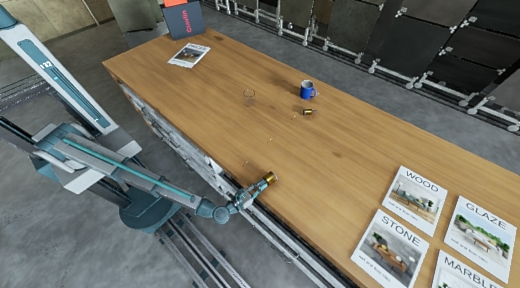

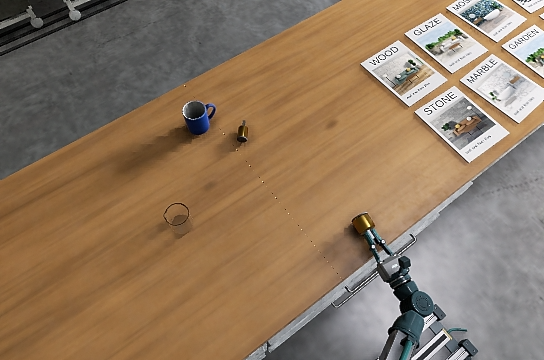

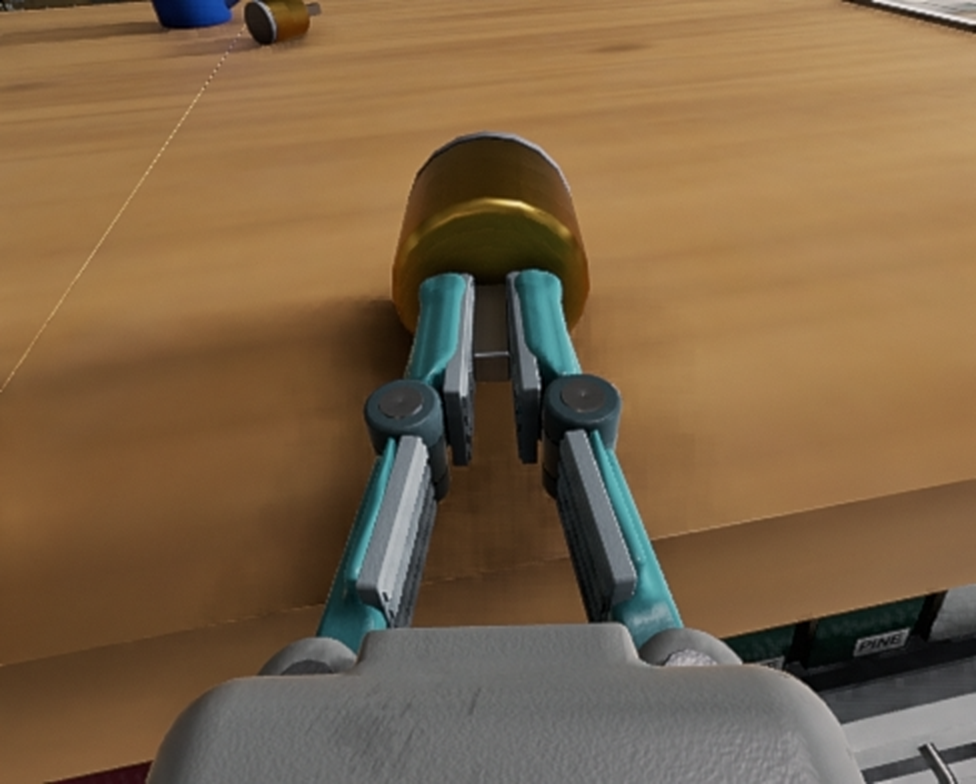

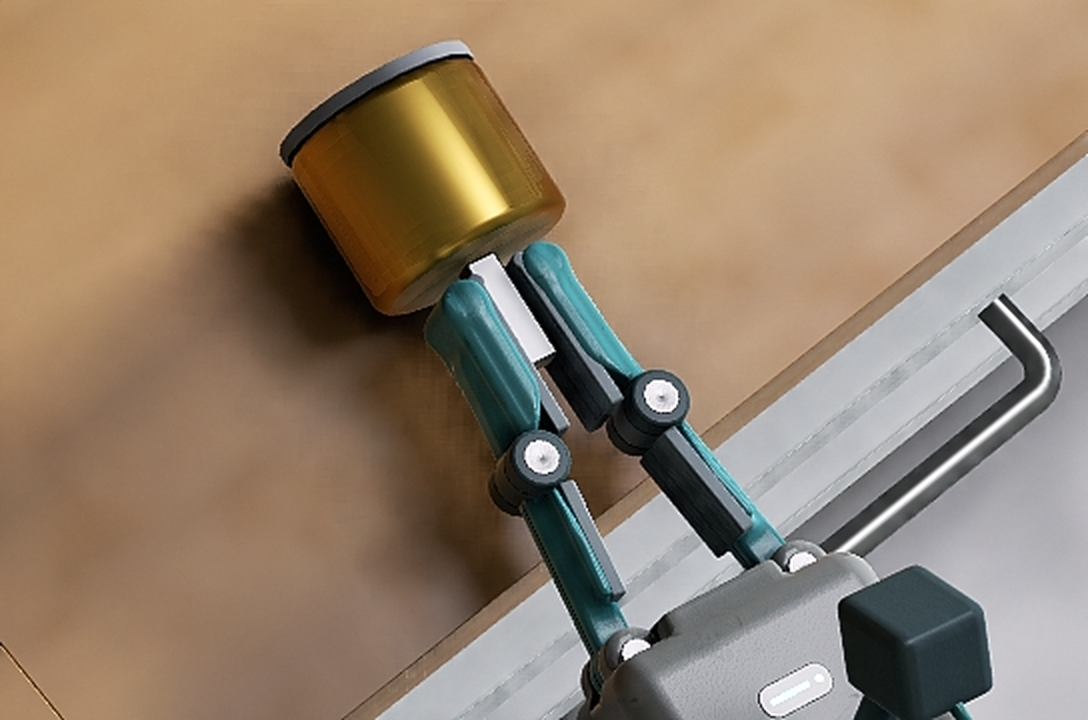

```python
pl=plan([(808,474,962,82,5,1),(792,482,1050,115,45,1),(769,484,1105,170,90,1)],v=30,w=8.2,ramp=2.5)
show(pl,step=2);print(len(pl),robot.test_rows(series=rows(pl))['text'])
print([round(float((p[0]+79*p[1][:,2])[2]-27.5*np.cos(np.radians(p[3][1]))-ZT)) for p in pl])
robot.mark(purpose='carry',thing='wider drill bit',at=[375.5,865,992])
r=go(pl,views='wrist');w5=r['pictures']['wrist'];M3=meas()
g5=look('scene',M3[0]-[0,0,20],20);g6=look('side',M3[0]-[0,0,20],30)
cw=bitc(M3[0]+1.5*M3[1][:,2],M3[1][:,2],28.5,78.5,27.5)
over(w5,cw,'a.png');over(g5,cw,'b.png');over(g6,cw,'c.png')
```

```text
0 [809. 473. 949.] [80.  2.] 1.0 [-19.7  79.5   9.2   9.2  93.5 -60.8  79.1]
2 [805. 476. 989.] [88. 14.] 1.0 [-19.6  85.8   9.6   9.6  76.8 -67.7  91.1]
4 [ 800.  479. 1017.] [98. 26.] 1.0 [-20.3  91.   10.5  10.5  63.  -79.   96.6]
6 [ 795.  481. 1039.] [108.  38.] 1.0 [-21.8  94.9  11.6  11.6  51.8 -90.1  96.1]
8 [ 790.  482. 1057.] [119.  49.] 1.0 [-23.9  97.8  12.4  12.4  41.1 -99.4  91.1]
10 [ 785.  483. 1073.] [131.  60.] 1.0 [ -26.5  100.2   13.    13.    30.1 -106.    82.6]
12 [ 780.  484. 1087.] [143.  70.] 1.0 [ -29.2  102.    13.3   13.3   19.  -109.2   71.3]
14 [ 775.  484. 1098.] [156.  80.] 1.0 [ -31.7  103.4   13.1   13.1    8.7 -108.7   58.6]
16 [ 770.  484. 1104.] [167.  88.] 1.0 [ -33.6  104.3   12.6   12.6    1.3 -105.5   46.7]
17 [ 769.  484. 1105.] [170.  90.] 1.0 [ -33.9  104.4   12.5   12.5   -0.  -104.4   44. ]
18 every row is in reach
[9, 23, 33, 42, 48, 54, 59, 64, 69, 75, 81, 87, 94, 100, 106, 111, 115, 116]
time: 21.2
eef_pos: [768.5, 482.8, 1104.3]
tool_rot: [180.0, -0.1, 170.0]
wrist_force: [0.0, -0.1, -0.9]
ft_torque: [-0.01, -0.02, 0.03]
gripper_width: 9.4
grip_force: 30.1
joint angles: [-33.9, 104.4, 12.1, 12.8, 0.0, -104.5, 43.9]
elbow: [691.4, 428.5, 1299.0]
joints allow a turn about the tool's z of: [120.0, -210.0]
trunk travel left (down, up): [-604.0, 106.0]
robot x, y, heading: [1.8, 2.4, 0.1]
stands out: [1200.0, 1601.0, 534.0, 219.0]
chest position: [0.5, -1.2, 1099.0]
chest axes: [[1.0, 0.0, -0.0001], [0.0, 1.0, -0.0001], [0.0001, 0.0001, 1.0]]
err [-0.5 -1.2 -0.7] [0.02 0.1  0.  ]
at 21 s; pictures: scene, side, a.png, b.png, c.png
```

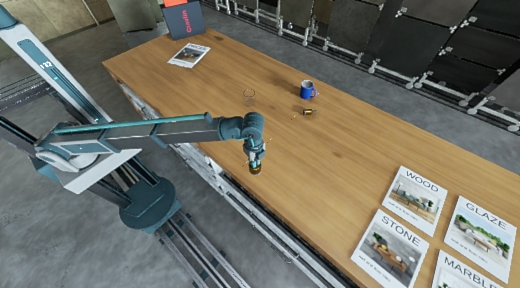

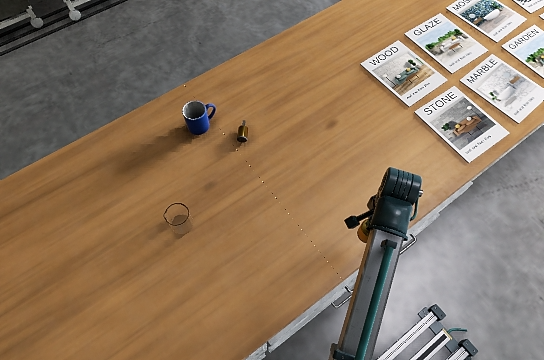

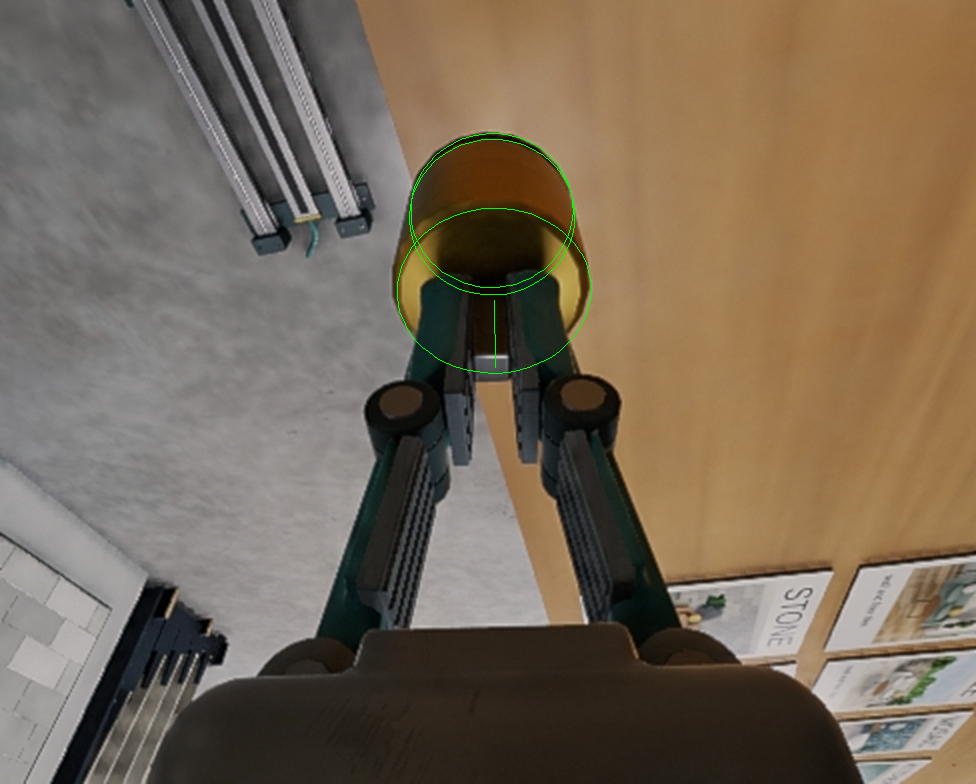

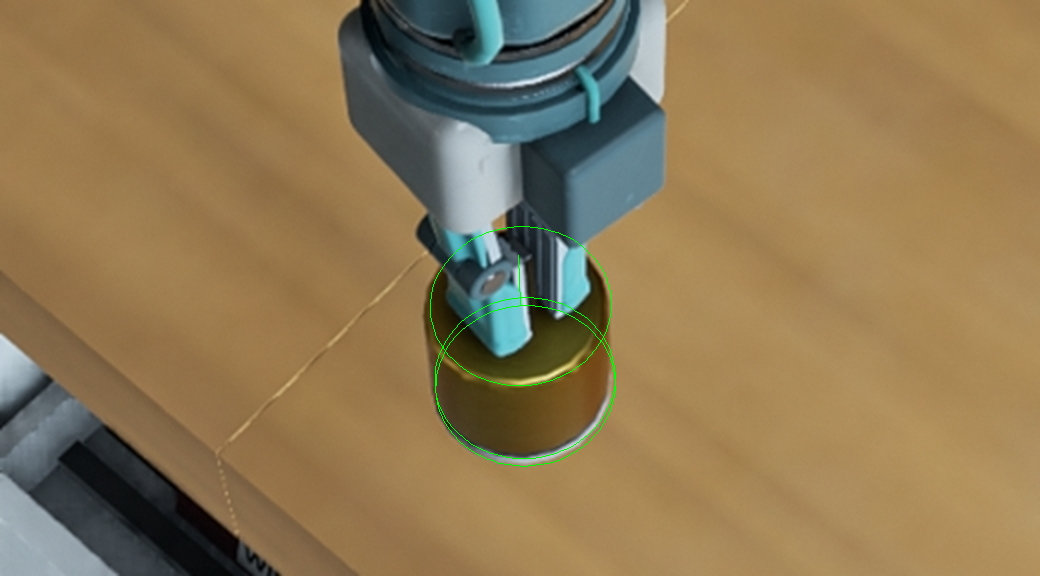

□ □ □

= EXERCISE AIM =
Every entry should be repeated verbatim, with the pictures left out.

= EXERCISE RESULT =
```python
pl=plan([(808,474,962,82,5,1),(792,482,1050,115,45,1),(769,484,1105,170,90,1)],v=30,w=8.2,ramp=2.5)
show(pl,step=2);print(len(pl),robot.test_rows(series=rows(pl))['text'])
print([round(float((p[0]+79*p[1][:,2])[2]-27.5*np.cos(np.radians(p[3][1]))-ZT)) for p in pl])
robot.mark(purpose='carry',thing='wider drill bit',at=[375.5,865,992])
r=go(pl,views='wrist');w5=r['pictures']['wrist'];M3=meas()
g5=look('scene',M3[0]-[0,0,20],20);g6=look('side',M3[0]-[0,0,20],30)
cw=bitc(M3[0]+1.5*M3[1][:,2],M3[1][:,2],28.5,78.5,27.5)
over(w5,cw,'a.png');over(g5,cw,'b.png');over(g6,cw,'c.png')
```

```text
0 [809. 473. 949.] [80.  2.] 1.0 [-19.7  79.5   9.2   9.2  93.5 -60.8  79.1]
2 [805. 476. 989.] [88. 14.] 1.0 [-19.6  85.8   9.6   9.6  76.8 -67.7  91.1]
4 [ 800.  479. 1017.] [98. 26.] 1.0 [-20.3  91.   10.5  10.5  63.  -79.   96.6]
6 [ 795.  481. 1039.] [108.  38.] 1.0 [-21.8  94.9  11.6  11.6  51.8 -90.1  96.1]
8 [ 790.  482. 1057.] [119.  49.] 1.0 [-23.9  97.8  12.4  12.4  41.1 -99.4  91.1]
10 [ 785.  483. 1073.] [131.  60.] 1.0 [ -26.5  100.2   13.    13.    30.1 -106.    82.6]
12 [ 780.  484. 1087.] [143.  70.] 1.0 [ -29.2  102.    13.3   13.3   19.  -109.2   71.3]
14 [ 775.  484. 1098.] [156.  80.] 1.0 [ -31.7  103.4   13.1   13.1    8.7 -108.7   58.6]
16 [ 770.  484. 1104.] [167.  88.] 1.0 [ -33.6  104.3   12.6   12.6    1.3 -105.5   46.7]
17 [ 769.  484. 1105.] [170.  90.] 1.0 [ -33.9  104.4   12.5   12.5   -0.  -104.4   44. ]
18 every row is in reach
[9, 23, 33, 42, 48, 54, 59, 64, 69, 75, 81, 87, 94, 100, 106, 111, 115, 116]
time: 21.2
eef_pos: [768.5, 482.8, 1104.3]
tool_rot: [180.0, -0.1, 170.0]
wrist_force: [0.0, -0.1, -0.9]
ft_torque: [-0.01, -0.02, 0.03]
gripper_width: 9.4
grip_force: 30.1
joint angles: [-33.9, 104.4, 12.1, 12.8, 0.0, -104.5, 43.9]
elbow: [691.4, 428.5, 1299.0]
joints allow a turn about the tool's z of: [120.0, -210.0]
trunk travel left (down, up): [-604.0, 106.0]
robot x, y, heading: [1.8, 2.4, 0.1]
stands out: [1200.0, 1601.0, 534.0, 219.0]
chest position: [0.5, -1.2, 1099.0]
chest axes: [[1.0, 0.0, -0.0001], [0.0, 1.0, -0.0001], [0.0001, 0.0001, 1.0]]
err [-0.5 -1.2 -0.7] [0.02 0.1  0.  ]
at 21 s; pictures: scene, side, a.png, b.png, c.png
```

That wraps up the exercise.